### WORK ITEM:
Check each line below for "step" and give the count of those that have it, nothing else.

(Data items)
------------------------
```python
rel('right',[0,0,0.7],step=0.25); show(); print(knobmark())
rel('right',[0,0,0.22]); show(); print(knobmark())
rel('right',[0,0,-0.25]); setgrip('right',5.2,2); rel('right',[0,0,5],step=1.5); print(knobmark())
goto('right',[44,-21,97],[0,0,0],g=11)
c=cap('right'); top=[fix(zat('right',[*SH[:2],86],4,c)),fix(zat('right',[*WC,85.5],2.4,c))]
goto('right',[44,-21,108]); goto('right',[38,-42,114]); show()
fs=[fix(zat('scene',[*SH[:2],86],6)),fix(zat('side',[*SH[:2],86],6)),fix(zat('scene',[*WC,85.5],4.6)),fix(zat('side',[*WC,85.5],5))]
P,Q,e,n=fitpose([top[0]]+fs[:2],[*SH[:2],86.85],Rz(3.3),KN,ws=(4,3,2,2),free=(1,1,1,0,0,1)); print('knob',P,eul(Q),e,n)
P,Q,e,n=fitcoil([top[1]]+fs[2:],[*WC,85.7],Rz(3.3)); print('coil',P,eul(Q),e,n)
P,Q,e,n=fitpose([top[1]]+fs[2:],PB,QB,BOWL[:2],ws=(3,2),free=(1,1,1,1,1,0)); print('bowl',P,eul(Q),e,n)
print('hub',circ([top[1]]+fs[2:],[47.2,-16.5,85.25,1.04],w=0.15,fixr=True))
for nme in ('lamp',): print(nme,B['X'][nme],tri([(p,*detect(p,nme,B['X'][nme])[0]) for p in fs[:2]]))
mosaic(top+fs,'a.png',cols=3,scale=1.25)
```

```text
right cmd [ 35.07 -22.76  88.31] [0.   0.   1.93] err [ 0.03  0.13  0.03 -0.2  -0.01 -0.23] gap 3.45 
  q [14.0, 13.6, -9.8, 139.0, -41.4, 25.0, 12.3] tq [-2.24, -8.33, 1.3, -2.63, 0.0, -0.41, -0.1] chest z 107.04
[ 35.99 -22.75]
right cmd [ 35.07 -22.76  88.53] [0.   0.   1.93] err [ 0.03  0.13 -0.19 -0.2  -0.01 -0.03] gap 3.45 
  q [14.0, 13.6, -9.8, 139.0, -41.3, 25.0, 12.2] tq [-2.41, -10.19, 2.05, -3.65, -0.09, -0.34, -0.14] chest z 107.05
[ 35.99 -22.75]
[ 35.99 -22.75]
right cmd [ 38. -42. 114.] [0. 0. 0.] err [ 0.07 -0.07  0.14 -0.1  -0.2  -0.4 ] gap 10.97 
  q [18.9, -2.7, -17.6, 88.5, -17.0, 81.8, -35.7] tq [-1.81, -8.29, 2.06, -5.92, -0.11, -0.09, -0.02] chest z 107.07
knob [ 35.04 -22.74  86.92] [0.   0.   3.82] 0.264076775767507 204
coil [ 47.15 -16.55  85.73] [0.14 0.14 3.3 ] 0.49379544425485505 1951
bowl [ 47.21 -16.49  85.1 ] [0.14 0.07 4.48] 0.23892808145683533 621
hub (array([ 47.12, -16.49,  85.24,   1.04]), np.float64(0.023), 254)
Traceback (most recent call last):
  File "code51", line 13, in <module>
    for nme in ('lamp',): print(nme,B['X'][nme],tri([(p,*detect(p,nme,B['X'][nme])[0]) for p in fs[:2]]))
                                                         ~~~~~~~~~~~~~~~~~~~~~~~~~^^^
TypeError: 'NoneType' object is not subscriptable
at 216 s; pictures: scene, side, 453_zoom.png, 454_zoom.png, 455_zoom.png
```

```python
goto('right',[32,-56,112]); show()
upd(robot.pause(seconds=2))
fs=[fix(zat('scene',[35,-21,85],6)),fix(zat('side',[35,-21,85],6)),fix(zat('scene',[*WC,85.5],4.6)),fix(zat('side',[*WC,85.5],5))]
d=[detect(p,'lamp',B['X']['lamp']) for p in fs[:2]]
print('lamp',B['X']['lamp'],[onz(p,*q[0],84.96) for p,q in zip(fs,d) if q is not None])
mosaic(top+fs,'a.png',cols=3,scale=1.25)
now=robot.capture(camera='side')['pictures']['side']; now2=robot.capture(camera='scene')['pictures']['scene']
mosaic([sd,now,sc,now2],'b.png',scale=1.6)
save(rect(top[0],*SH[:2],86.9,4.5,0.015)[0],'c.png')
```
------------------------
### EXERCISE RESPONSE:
2